Last week, The Hour Reported and Norwalk Net blogged about how the staffing of another central office position had come to dominate the BoE discussions of late, as Dr. Marks  has drawn the short end of the staffing straw with regard to the 2011-12 budget cuts, leaving central office staff short-handed.  One of many managerial issues that has emerged, is HOW or WHO should evaluate the principals?  We have provided what we think is simple solution to this particular issue:

What about interim measures for principals that objectively collected a variety of KPIs (Key Performance Indicators) by building?

Quite frankly, why doesn’t the board authorize Dr. Marks to hire clerical staff to compile the following types of hard teacher and student data on a per building basis and start benchmarking the elementary, middle and high schools. Certainly that might get folks to look at adult data and provide insight into school operations beyond student test data.

A short list of things to track might include the following:

• turnover
• grievances and complaints
• absences
• average years of service by teacher/subject
• % of teachers rated average
• % of teacher rated exceptional
• % of teachers in need of improvement

Student & Parent Data
• CMT  and other CFA  test data
• Suspension data
• Student absences
• Transfers out of district
• Attrition from elementary to middle
• # of Lawsuits
• # of Complaints

Last spring, I took the position of doing away with the Director of Elementary position (not person), given that I didn’t think that one person could be held responsible for evaluating the principals at this juncture in US education, due to the fierce lobbying efforts by many to keep things status quo and to come up with every excuse known to man as to why evaluations can’t be fair.   Also, until legislation changes, due to incredibly stringent collective bargaining contracts, you can’t get rid of an educational employee  anyway.

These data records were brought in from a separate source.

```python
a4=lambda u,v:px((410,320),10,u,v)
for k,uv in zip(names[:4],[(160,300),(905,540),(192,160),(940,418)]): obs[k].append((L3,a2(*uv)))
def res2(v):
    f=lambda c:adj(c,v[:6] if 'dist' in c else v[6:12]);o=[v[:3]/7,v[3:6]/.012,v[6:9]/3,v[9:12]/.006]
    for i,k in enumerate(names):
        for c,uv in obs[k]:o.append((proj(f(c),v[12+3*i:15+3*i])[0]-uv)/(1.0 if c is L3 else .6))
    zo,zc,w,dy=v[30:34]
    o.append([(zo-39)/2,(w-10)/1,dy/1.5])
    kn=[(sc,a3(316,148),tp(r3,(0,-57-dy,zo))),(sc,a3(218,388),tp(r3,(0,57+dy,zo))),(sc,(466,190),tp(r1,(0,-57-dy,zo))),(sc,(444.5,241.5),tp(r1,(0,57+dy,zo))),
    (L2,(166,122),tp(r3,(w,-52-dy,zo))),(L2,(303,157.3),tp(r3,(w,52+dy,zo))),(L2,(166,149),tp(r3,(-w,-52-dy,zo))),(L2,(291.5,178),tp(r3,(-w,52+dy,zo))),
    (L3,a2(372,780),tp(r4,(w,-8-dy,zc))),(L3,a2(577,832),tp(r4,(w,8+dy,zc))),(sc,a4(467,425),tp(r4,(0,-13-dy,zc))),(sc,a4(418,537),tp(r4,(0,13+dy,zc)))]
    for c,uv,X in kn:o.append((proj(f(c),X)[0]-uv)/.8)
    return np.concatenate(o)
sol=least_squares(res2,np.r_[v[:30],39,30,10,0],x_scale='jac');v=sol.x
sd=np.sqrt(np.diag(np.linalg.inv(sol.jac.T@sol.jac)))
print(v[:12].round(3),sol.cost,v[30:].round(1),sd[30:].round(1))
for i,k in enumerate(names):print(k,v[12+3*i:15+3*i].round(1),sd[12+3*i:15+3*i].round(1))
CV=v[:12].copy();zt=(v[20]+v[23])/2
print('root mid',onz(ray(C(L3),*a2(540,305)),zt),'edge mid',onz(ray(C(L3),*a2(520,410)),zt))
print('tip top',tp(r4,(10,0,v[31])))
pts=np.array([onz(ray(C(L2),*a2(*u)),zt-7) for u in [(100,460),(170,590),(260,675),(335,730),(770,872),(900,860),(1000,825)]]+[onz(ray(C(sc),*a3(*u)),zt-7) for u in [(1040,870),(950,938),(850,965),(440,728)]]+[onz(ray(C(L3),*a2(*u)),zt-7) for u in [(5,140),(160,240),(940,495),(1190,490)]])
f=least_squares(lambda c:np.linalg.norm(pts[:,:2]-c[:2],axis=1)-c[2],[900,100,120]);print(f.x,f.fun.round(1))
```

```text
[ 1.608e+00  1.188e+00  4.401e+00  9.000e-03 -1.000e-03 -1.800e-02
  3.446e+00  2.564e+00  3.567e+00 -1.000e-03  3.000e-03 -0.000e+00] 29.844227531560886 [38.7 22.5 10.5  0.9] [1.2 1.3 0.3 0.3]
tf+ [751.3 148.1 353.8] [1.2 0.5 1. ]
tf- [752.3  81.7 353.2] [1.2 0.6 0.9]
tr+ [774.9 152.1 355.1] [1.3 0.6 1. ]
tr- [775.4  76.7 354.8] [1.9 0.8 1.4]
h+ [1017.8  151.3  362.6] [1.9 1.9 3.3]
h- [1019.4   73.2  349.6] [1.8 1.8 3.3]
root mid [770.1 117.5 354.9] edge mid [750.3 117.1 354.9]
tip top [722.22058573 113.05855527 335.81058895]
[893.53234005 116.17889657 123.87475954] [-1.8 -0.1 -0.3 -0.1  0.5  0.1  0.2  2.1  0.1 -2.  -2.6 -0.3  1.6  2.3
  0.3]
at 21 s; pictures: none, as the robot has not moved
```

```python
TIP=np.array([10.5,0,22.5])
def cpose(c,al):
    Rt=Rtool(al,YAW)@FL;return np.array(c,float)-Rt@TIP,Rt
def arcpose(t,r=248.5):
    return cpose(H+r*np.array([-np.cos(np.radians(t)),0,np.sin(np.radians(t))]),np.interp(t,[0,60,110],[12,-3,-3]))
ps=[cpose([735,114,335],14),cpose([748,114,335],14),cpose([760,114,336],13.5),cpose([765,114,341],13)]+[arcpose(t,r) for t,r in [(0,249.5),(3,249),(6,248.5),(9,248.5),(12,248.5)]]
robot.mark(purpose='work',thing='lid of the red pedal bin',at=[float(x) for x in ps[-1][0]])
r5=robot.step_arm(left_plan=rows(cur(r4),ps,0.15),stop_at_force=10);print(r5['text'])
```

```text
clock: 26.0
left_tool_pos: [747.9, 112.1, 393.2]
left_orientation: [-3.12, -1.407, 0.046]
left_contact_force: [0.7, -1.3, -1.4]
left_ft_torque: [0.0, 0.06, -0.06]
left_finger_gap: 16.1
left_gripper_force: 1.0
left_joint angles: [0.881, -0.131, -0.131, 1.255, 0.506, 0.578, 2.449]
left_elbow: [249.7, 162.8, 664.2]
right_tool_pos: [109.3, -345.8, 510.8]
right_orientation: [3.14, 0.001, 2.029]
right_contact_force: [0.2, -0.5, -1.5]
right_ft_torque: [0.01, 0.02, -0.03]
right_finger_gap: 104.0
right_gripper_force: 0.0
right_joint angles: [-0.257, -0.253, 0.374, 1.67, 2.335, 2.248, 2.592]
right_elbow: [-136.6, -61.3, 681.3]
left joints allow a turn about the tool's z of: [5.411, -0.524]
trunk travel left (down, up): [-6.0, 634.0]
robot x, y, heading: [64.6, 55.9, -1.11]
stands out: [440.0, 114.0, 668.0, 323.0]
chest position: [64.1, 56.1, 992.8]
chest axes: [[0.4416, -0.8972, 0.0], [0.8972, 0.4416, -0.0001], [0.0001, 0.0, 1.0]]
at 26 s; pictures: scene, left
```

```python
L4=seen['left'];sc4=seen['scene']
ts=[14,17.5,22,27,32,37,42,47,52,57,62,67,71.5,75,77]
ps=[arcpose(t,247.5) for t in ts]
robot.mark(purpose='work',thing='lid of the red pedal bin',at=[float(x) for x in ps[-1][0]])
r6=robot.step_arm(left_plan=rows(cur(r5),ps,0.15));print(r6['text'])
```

Objective data like the KPIs listed above coupled with the pending school climate survey for staff and parents seems to be a pretty good place to start and would yield an un-biased assessment of where school administration and management issues lay, allowing the Superintendent or the BoE to begin questioning principals on why their schools seem to yield best practices or alternatively ask  principals why they think their operational data is not consistent with their peer group in the district .  Additionally, folks could analyze whether there is a correlation between adult operational behavior(S) and data  and student achievement?